Lawton, 30, has become the definitive English voice of Vladimir Sorokin, possibly the most eminent and almost certainly the most notorious living Russian writer. An example: Sorokin’s near-unsummarisable novel Blue Lard, published in 1999, includes a time-travelling religious sect known as the “Earth Fuckers”, and an intense, explicit sex scene between Khrushchev and Stalin. Shredded copies were ceremonially thrown into a giant papier-mâché toilet by a pro-Kremlin youth group outside Moscow’s Bolshoi Theatre.
“I owe everything to this book,” Lawton writes in the “Extroduction” to his translation of Blue Lard, the first in English, which was published in February. He first encountered it in French as a high-schooler in Wisconsin. (Lawton is American, but lived in Brussels with a French nanny for the first three years of his life.) After studying Russian at Columbia University, he was pondering what to do with his life, and thought: “Well, no one’s translated Blue Lard. I’ll give that a shot.” He got hold of Sorokin’s email and sent him a 100-page sample translation, and their relationship grew from there. Lawton is now in the middle of translating more than a dozen of Sorokin’s books.

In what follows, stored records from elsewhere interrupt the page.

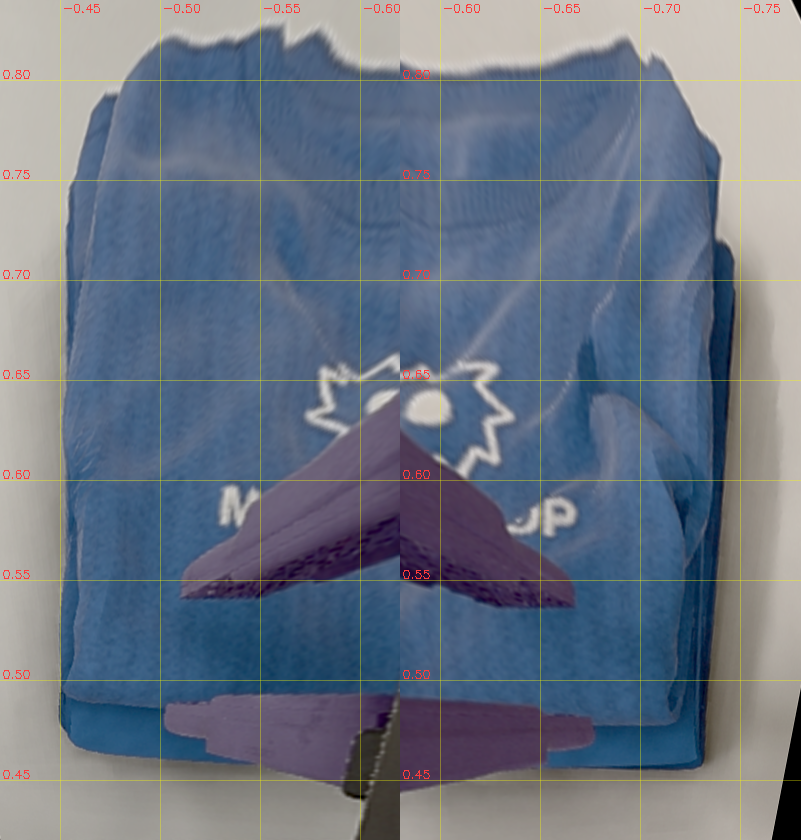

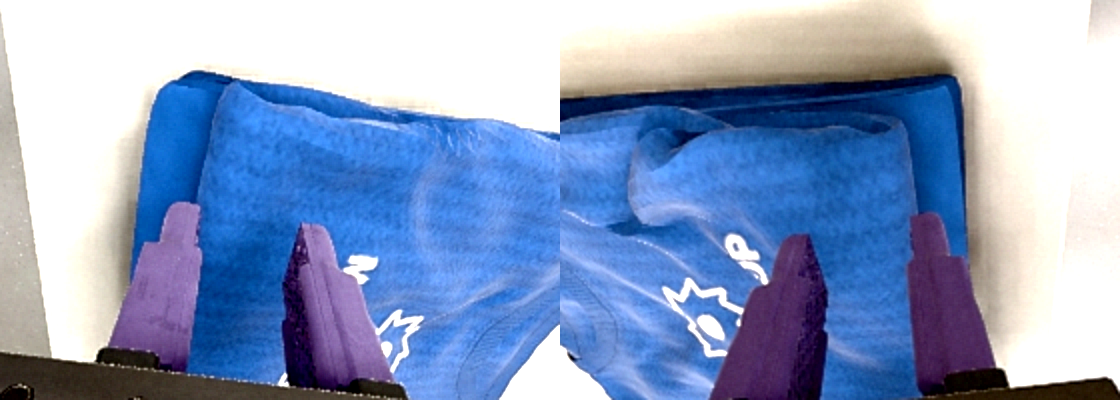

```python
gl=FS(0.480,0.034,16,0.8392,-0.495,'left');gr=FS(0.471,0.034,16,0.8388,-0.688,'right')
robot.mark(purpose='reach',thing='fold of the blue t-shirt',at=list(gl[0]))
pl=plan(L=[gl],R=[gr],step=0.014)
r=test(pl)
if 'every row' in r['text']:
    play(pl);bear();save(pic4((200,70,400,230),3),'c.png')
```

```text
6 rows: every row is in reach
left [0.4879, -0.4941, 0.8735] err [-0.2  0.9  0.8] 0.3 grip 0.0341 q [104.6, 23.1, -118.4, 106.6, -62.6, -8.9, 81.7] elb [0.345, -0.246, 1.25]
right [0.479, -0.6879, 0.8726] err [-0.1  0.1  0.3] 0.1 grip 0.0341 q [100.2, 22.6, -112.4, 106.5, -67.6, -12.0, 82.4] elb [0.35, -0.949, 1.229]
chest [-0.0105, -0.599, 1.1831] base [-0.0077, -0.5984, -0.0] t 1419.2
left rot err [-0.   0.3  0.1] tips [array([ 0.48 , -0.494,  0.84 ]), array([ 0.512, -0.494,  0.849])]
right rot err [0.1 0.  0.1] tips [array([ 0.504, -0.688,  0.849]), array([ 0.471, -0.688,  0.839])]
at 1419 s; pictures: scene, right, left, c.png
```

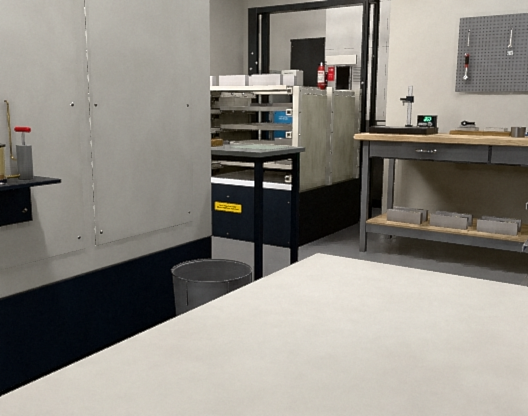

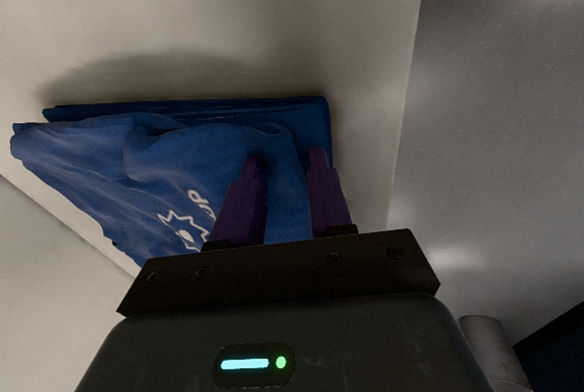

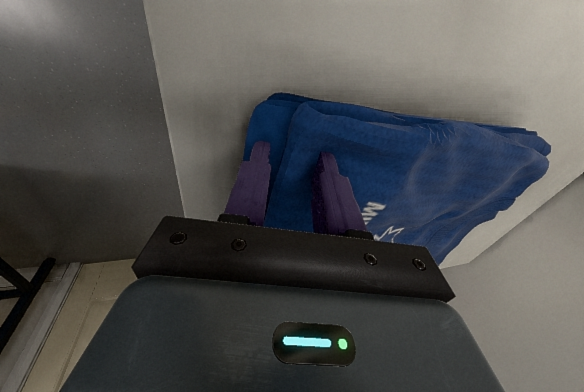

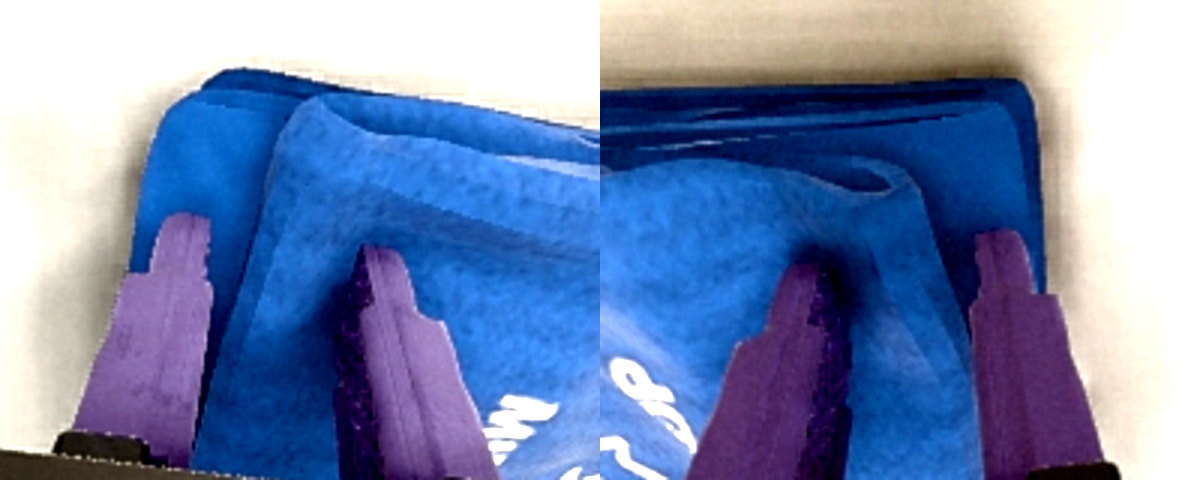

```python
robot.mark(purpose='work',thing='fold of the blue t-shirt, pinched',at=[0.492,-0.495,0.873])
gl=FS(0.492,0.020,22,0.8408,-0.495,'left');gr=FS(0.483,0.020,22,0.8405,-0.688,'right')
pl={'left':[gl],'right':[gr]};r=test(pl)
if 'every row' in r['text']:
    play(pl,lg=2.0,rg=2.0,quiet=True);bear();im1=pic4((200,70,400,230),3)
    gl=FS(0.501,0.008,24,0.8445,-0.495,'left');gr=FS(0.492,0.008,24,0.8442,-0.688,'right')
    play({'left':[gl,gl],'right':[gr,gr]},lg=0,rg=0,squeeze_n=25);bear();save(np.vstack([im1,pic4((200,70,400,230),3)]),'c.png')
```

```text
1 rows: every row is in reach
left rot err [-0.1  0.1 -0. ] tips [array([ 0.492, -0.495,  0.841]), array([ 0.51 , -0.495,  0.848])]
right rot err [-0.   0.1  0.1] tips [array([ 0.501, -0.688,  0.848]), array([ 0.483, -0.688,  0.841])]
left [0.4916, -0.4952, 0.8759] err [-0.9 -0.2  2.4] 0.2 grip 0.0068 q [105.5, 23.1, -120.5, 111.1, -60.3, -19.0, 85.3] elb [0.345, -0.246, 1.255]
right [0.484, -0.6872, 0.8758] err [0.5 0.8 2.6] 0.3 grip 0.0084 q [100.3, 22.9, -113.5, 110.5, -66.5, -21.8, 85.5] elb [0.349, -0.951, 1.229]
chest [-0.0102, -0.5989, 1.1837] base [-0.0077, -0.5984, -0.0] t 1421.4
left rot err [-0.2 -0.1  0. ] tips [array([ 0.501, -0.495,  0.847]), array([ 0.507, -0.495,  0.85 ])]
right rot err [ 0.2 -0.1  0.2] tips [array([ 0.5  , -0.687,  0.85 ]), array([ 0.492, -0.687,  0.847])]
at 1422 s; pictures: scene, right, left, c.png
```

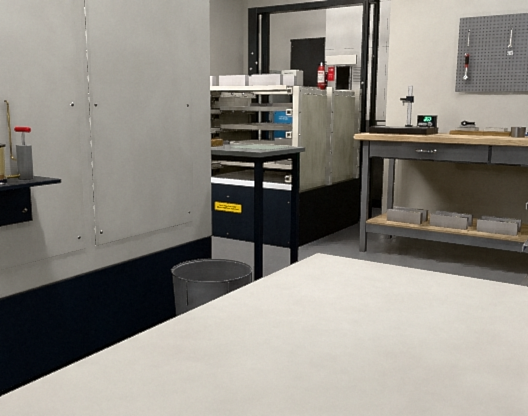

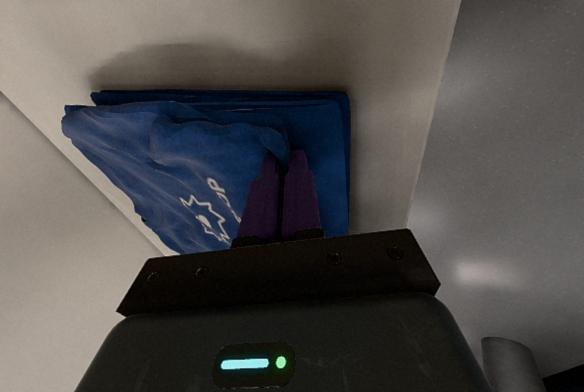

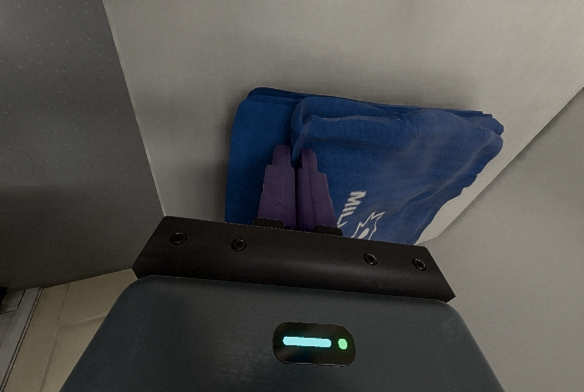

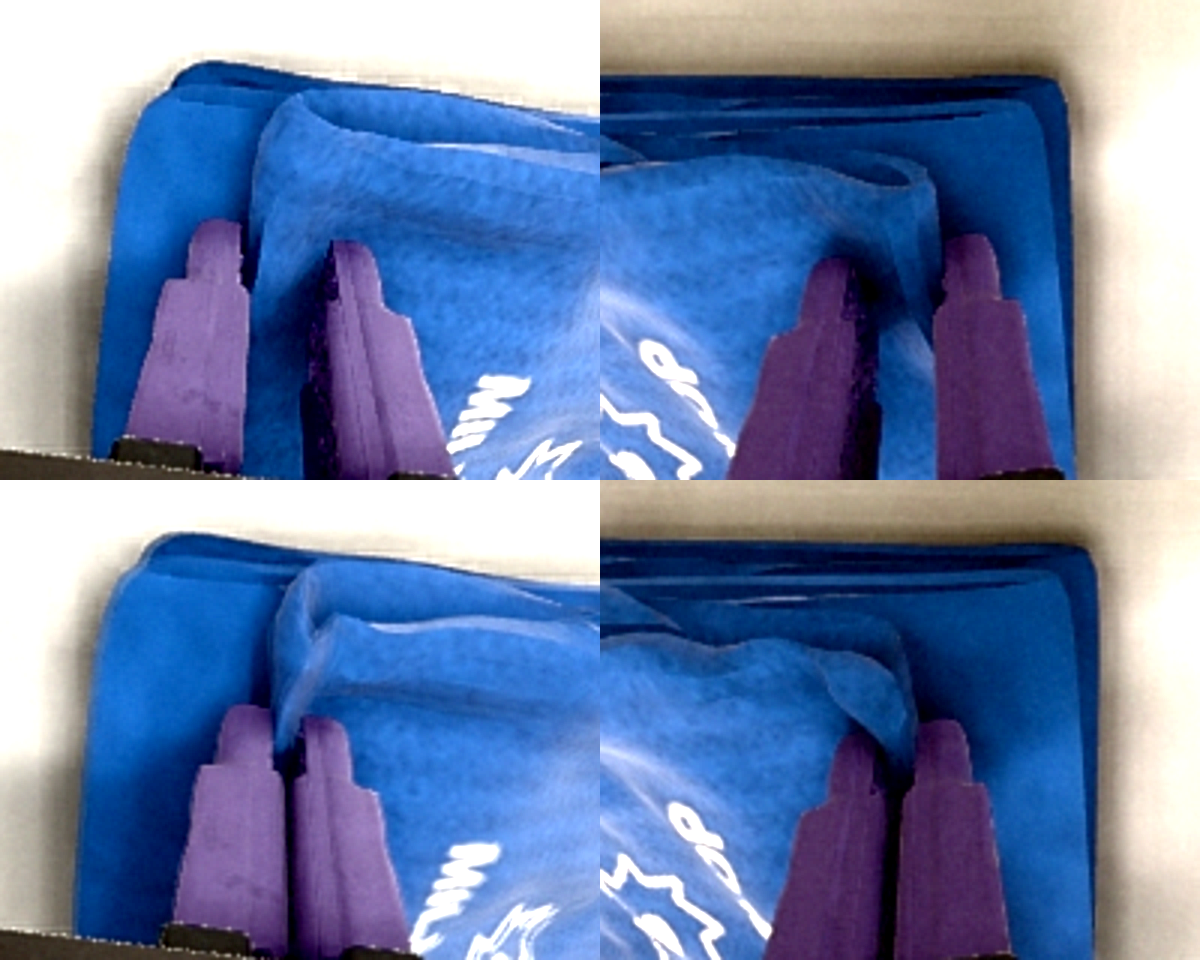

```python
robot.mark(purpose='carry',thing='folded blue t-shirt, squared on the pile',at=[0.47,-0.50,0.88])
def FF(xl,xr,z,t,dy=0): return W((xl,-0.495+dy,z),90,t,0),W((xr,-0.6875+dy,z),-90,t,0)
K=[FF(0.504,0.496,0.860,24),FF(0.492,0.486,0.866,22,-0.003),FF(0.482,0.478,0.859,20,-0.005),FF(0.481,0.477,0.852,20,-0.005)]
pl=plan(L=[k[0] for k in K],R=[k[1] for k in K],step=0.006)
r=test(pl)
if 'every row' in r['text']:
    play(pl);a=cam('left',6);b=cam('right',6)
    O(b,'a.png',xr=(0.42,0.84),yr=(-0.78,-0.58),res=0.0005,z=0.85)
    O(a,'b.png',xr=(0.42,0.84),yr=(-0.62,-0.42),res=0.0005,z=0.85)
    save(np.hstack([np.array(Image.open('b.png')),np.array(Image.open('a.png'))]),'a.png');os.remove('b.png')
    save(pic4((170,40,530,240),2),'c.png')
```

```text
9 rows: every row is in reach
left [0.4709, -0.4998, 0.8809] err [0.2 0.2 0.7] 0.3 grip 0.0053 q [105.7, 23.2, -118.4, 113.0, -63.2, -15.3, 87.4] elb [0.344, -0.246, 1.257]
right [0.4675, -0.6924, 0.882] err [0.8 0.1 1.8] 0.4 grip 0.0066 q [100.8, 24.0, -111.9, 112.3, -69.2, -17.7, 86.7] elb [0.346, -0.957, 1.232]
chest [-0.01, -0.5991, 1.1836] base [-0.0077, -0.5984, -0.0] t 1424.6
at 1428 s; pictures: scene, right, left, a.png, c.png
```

This is no small task. Blue Lard features a futuristic Russo-Chinese dialect, and clones of Russian writers—Tolstoy and so on—who churn out unsettling pastiches of the original. Lawton referenced old, stale English translations of Russian classics to get across the off-ness of these clone texts to an anglophone reader. “People misunderstand translation as being about understanding obscure words or something,” he says, when it’s actually “about being able to render a style”. With English, there are a lot of styles to work with. The last section of Blue Lard includes a particularly Russian kind of dialogue with “a lot of declarative sentences”. A literal English rendering would appear “flat”, so Lawton gave it a “mid-Atlantic key, because the dialogue in old Hollywood movies is very stilted as well.”
As well as being Sorokin’s translator, Lawton was his chaperone during an American book tour in October 2022, during which they “got into all sorts of funny jams.” Sorokin, who has lived in Berlin since being caught there when Russia invaded Ukraine, couldn’t figure out how to get service on his German phone. One day, Lawton was at the dentist in New Jersey, and had to remotely call Sorokin an Uber in New York, getting the driver—“this enormous dude” with jewellery-encrusted teeth—to walk around the block calling out, “Vladiiimir, Vladiiimir”. Vladimir’s own appraisal of the situation? “Pure cinema, Max. American cinematic country.” The pair also went out to dinner with Bret Easton Ellis in LA, where Sorokin—who speaks English “pretty well”, but very slowly—would occasionally pipe up with obscure details from Ellis’s novel Glamorama: “Bret, you remember, by the Time Warner building, three Maseratis, four Aston Martins, and two G-Wagons?” “Ooh, you’re right. Yes I do, Vladimir.”
Lawton lives in LA himself, where he writes his own fiction—a few short stories have been published; novels are in the pipeline—and plays in heavy metal bands. (He’s starting one with Pussy Riot’s Nadya Tolokonnikova, who Sorokin introduced him to.) As well as Russian and French, he knows Turkish, German, Spanish and Italian, and is working on a couple of translations so complex and esoteric that Blue Lard will look like “a walk in the park”. He is not unduly worried about competition from machine learning. “My work is untouchable to AI,” he says.